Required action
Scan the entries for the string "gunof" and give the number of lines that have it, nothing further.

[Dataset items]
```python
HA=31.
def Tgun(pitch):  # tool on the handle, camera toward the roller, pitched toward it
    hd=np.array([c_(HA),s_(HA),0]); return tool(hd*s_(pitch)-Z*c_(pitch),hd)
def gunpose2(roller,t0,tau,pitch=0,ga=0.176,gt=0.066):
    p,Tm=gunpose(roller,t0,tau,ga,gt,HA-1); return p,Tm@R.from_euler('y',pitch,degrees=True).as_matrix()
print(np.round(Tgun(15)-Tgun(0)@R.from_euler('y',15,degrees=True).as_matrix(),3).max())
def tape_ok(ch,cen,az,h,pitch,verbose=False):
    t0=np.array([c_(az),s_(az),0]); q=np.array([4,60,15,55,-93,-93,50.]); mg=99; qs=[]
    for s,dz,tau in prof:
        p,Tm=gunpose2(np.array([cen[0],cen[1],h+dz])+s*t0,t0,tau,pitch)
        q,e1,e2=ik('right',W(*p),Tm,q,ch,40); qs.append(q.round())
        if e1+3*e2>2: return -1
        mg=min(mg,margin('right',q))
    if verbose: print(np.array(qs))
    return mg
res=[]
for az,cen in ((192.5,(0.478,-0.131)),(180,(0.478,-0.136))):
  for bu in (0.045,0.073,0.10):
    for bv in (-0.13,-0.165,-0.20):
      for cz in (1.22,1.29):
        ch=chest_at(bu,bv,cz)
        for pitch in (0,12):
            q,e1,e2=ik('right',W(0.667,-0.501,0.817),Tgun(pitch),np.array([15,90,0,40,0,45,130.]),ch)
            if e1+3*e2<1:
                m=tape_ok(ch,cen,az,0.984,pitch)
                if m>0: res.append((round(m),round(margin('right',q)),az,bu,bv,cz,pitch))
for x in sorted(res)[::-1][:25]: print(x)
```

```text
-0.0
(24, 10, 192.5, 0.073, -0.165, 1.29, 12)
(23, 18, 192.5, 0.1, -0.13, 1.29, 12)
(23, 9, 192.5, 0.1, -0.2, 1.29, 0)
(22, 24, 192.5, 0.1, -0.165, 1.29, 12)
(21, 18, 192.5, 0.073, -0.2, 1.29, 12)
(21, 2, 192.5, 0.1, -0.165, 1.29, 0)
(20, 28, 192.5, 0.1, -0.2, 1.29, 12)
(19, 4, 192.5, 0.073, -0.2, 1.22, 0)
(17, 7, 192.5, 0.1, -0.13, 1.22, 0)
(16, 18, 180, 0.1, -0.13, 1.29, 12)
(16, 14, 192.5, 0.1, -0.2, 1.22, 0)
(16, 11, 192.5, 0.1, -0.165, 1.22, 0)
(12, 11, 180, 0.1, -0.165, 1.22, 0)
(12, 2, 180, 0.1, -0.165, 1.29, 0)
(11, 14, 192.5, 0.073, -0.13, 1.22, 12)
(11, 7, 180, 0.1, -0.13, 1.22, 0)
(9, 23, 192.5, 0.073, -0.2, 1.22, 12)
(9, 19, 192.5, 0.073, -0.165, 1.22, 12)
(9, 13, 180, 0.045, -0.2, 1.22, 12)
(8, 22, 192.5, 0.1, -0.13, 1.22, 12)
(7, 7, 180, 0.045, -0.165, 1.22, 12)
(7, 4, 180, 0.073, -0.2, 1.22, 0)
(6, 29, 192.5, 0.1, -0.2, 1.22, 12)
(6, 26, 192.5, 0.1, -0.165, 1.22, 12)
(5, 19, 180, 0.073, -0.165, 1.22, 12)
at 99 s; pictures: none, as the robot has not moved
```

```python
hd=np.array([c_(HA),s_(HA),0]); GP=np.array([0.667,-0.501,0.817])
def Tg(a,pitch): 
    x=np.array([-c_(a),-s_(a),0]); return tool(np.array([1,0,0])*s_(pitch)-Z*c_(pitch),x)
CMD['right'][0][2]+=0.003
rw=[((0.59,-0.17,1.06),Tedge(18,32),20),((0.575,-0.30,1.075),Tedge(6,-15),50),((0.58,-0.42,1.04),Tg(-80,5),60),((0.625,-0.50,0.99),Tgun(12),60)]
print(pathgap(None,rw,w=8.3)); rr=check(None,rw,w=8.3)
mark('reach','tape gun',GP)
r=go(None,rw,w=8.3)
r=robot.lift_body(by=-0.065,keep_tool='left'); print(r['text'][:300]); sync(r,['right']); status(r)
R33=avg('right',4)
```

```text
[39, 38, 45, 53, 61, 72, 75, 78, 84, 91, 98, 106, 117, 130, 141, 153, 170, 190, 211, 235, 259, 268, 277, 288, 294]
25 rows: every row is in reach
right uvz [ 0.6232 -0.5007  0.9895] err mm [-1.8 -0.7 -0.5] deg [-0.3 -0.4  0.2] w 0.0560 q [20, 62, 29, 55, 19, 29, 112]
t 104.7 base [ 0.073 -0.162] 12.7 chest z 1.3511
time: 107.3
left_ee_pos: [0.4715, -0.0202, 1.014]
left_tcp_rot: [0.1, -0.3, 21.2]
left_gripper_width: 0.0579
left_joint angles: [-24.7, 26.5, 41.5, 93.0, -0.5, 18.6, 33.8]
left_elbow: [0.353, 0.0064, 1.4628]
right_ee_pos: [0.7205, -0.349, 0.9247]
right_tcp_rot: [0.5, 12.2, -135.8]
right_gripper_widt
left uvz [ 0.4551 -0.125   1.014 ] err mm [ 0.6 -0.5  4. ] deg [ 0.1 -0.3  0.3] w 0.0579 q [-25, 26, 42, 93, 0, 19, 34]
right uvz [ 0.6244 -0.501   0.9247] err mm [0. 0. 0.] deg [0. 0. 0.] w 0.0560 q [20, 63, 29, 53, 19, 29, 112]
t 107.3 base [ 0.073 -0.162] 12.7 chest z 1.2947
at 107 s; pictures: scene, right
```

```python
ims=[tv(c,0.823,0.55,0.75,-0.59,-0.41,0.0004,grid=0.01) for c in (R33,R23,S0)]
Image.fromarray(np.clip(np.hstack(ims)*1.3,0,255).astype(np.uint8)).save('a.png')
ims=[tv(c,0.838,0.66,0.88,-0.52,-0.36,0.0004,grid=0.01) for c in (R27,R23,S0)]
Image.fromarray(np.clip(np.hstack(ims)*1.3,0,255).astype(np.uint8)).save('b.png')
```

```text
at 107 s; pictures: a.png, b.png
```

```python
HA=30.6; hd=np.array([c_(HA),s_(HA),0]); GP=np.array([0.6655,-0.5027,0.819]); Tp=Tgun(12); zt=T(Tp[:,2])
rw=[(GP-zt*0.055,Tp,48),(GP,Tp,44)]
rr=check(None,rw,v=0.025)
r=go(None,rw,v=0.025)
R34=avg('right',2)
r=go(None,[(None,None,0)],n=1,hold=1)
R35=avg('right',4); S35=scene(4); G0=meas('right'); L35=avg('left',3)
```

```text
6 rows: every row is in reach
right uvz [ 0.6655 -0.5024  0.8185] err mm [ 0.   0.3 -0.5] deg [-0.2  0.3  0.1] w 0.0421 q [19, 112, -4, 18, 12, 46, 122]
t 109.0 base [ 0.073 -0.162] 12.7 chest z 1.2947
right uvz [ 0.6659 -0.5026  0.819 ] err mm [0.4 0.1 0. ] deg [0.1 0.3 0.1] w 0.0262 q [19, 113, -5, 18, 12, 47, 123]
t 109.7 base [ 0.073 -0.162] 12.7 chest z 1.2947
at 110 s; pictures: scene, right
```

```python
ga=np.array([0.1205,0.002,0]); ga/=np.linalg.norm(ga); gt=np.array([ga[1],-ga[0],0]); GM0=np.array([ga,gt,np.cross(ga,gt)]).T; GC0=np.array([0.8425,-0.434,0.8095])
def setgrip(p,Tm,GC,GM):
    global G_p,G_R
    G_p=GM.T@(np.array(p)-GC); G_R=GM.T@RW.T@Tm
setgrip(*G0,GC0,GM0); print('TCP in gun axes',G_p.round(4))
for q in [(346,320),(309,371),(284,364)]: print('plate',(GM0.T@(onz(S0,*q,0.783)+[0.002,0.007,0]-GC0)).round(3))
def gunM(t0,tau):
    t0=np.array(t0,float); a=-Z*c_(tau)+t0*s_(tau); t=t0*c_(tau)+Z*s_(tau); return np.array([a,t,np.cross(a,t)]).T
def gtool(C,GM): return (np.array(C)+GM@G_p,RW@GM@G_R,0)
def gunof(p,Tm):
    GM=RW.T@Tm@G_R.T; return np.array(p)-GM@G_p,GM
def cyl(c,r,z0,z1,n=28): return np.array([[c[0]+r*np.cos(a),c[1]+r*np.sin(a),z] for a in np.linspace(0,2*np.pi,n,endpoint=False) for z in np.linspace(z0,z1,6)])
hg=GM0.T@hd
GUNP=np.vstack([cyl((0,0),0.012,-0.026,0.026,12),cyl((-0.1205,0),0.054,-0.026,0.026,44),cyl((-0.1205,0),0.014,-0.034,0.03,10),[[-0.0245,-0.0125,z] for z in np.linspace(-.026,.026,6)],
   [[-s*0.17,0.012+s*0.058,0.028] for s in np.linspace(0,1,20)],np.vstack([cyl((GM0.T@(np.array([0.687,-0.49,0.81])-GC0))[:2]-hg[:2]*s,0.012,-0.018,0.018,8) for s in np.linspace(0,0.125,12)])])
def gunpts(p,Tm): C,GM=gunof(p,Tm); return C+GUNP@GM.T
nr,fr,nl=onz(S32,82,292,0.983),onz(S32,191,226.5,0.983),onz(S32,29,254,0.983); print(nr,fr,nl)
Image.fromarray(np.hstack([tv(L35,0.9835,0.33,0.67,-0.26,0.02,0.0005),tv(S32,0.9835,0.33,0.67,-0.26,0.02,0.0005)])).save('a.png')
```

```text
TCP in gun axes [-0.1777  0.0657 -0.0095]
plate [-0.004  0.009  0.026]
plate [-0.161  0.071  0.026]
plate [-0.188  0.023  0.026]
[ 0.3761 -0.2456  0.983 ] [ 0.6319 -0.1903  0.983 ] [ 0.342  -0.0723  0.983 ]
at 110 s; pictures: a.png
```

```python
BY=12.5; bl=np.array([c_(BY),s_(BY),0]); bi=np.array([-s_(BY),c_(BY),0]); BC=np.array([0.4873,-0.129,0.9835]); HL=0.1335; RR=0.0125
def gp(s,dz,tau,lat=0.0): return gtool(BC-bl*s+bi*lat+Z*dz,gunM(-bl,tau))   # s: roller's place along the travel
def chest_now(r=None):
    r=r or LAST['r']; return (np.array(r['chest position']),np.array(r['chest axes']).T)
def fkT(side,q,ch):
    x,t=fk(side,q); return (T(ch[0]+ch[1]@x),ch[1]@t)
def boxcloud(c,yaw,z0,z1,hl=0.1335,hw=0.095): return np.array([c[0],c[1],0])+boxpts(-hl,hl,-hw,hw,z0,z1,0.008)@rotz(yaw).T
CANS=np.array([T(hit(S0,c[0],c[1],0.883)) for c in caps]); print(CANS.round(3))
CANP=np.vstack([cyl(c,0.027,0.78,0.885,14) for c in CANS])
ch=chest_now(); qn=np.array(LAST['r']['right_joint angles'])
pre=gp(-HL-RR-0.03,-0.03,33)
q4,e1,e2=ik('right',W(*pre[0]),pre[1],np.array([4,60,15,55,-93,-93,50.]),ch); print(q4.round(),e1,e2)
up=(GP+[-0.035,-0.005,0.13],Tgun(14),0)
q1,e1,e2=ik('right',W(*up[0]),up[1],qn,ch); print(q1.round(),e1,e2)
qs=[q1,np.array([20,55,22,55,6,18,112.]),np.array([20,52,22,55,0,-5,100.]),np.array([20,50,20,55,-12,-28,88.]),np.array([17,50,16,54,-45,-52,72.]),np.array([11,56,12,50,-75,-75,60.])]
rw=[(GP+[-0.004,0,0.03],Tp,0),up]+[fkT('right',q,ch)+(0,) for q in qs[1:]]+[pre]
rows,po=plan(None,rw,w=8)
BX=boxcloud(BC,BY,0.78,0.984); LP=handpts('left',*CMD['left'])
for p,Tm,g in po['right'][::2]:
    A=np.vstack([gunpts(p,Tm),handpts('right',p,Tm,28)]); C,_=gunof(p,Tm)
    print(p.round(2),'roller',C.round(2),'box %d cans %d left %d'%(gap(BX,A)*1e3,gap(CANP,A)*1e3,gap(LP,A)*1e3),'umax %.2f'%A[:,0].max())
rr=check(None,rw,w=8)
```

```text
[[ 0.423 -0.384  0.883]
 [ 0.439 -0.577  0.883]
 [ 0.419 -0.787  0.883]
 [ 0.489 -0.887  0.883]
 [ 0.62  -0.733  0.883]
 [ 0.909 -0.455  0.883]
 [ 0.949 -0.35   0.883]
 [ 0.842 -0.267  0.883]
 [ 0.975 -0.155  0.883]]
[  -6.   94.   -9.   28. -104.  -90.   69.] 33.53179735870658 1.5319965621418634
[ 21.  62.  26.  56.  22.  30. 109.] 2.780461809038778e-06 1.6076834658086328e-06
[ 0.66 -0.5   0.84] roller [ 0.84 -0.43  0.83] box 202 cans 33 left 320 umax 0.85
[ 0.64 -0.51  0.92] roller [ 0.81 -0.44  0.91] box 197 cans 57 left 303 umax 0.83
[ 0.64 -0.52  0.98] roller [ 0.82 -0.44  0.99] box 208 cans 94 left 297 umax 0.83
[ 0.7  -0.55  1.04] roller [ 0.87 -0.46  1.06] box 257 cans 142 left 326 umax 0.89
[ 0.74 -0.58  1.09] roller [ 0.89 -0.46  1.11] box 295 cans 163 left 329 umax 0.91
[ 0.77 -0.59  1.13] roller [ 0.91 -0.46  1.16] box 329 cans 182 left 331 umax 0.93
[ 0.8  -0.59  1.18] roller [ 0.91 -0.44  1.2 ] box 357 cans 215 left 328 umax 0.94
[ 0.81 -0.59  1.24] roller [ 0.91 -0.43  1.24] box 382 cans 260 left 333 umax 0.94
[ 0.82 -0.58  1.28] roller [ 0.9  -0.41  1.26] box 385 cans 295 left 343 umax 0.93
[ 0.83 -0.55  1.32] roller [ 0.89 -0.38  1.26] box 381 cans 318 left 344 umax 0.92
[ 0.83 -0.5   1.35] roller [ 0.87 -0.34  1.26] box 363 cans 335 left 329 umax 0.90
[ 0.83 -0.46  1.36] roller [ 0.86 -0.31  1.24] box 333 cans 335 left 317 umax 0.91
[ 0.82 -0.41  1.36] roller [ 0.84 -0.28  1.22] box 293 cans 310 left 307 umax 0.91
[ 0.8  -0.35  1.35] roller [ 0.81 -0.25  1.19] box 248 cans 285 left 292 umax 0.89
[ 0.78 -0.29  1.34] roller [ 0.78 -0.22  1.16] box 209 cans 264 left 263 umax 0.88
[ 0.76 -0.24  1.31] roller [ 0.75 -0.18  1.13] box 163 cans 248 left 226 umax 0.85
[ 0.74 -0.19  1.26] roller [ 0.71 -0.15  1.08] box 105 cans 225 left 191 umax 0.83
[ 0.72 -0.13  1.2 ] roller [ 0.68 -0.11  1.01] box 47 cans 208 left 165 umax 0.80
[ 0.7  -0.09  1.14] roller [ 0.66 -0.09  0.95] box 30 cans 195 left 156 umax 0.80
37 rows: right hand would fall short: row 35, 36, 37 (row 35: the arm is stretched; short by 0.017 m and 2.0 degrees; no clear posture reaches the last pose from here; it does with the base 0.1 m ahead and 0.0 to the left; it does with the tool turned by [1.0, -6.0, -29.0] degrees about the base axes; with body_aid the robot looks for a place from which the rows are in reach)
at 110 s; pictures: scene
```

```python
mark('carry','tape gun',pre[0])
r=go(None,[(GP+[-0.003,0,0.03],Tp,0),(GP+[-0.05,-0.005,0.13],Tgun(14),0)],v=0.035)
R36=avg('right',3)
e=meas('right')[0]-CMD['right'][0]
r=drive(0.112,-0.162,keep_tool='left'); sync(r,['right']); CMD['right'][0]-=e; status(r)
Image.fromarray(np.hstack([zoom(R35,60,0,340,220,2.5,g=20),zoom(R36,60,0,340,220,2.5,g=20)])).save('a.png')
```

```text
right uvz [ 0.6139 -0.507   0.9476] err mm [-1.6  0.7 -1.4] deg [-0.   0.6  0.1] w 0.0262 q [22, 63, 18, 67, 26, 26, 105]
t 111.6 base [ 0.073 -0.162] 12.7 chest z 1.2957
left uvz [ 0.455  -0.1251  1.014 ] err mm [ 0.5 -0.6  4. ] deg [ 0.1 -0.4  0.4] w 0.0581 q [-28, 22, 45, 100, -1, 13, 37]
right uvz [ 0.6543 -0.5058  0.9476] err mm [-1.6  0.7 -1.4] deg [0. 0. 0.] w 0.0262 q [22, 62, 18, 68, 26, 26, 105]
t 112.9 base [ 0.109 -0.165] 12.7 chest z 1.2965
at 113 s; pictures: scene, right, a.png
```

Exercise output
3